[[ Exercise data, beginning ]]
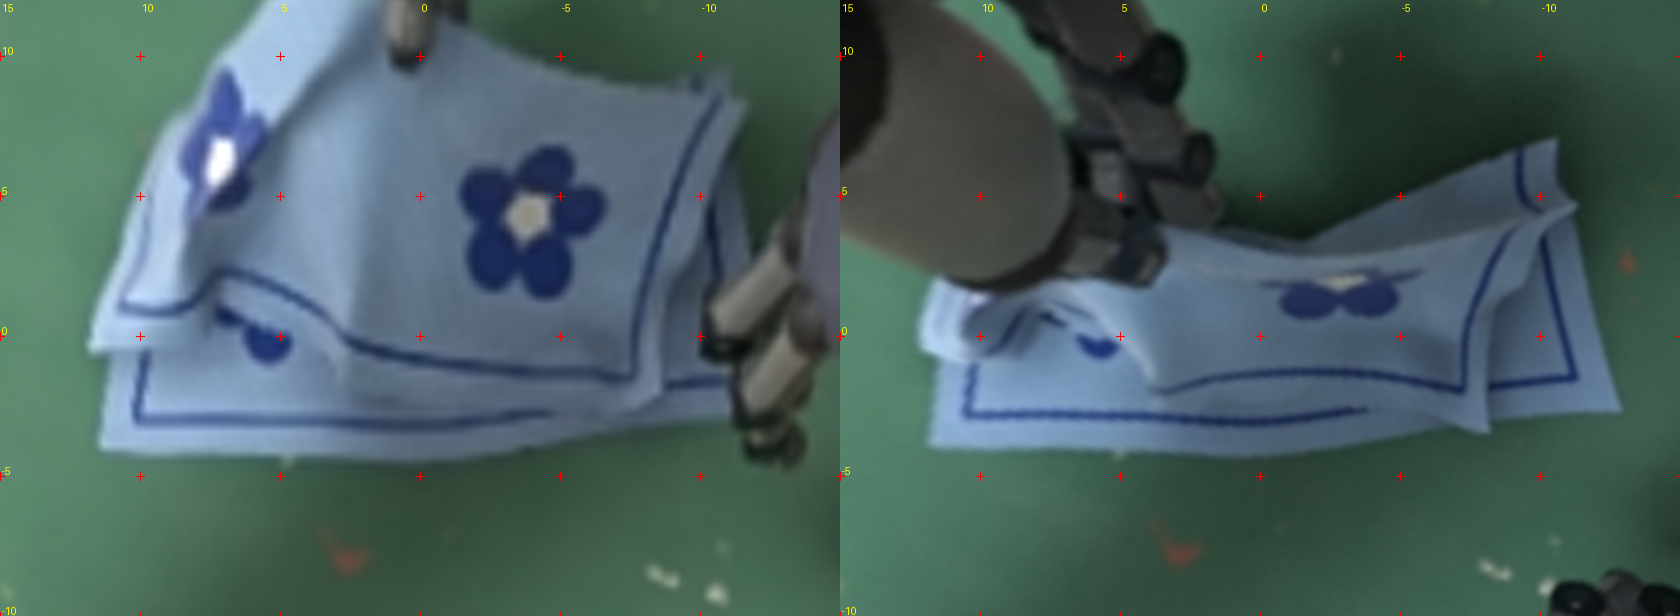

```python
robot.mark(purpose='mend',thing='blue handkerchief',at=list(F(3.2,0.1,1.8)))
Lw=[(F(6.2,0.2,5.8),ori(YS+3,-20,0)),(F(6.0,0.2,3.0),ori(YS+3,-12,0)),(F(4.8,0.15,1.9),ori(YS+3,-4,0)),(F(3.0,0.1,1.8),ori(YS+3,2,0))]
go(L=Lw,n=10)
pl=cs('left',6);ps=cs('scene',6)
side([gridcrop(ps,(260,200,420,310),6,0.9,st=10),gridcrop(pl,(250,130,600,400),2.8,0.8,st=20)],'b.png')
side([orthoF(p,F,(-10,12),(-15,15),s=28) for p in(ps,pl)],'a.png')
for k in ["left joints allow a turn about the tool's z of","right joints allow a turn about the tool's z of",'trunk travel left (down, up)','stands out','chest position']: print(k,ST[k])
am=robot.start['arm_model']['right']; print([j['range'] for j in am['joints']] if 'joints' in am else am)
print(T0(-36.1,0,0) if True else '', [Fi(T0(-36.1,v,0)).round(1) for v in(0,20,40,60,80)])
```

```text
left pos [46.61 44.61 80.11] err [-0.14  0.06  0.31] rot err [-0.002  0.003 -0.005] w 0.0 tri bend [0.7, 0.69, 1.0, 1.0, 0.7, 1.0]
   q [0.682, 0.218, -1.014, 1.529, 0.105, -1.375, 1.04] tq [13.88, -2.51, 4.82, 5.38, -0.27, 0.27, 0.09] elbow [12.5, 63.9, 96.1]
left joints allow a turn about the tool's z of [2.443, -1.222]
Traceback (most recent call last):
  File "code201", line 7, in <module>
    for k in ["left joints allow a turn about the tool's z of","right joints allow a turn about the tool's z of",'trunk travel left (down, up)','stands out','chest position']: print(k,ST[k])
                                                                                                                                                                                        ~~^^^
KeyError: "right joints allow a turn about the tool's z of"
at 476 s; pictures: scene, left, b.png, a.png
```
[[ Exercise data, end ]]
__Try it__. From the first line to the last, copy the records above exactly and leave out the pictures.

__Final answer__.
```python
robot.mark(purpose='mend',thing='blue handkerchief',at=list(F(3.2,0.1,1.8)))
Lw=[(F(6.2,0.2,5.8),ori(YS+3,-20,0)),(F(6.0,0.2,3.0),ori(YS+3,-12,0)),(F(4.8,0.15,1.9),ori(YS+3,-4,0)),(F(3.0,0.1,1.8),ori(YS+3,2,0))]
go(L=Lw,n=10)
pl=cs('left',6);ps=cs('scene',6)
side([gridcrop(ps,(260,200,420,310),6,0.9,st=10),gridcrop(pl,(250,130,600,400),2.8,0.8,st=20)],'b.png')
side([orthoF(p,F,(-10,12),(-15,15),s=28) for p in(ps,pl)],'a.png')
for k in ["left joints allow a turn about the tool's z of","right joints allow a turn about the tool's z of",'trunk travel left (down, up)','stands out','chest position']: print(k,ST[k])
am=robot.start['arm_model']['right']; print([j['range'] for j in am['joints']] if 'joints' in am else am)
print(T0(-36.1,0,0) if True else '', [Fi(T0(-36.1,v,0)).round(1) for v in(0,20,40,60,80)])
```

```text
left pos [46.61 44.61 80.11] err [-0.14  0.06  0.31] rot err [-0.002  0.003 -0.005] w 0.0 tri bend [0.7, 0.69, 1.0, 1.0, 0.7, 1.0]
   q [0.682, 0.218, -1.014, 1.529, 0.105, -1.375, 1.04] tq [13.88, -2.51, 4.82, 5.38, -0.27, 0.27, 0.09] elbow [12.5, 63.9, 96.1]
left joints allow a turn about the tool's z of [2.443, -1.222]
Traceback (most recent call last):
  File "code201", line 7, in <module>
    for k in ["left joints allow a turn about the tool's z of","right joints allow a turn about the tool's z of",'trunk travel left (down, up)','stands out','chest position']: print(k,ST[k])
                                                                                                                                                                                        ~~^^^
KeyError: "right joints allow a turn about the tool's z of"
at 476 s; pictures: scene, left, b.png, a.png
```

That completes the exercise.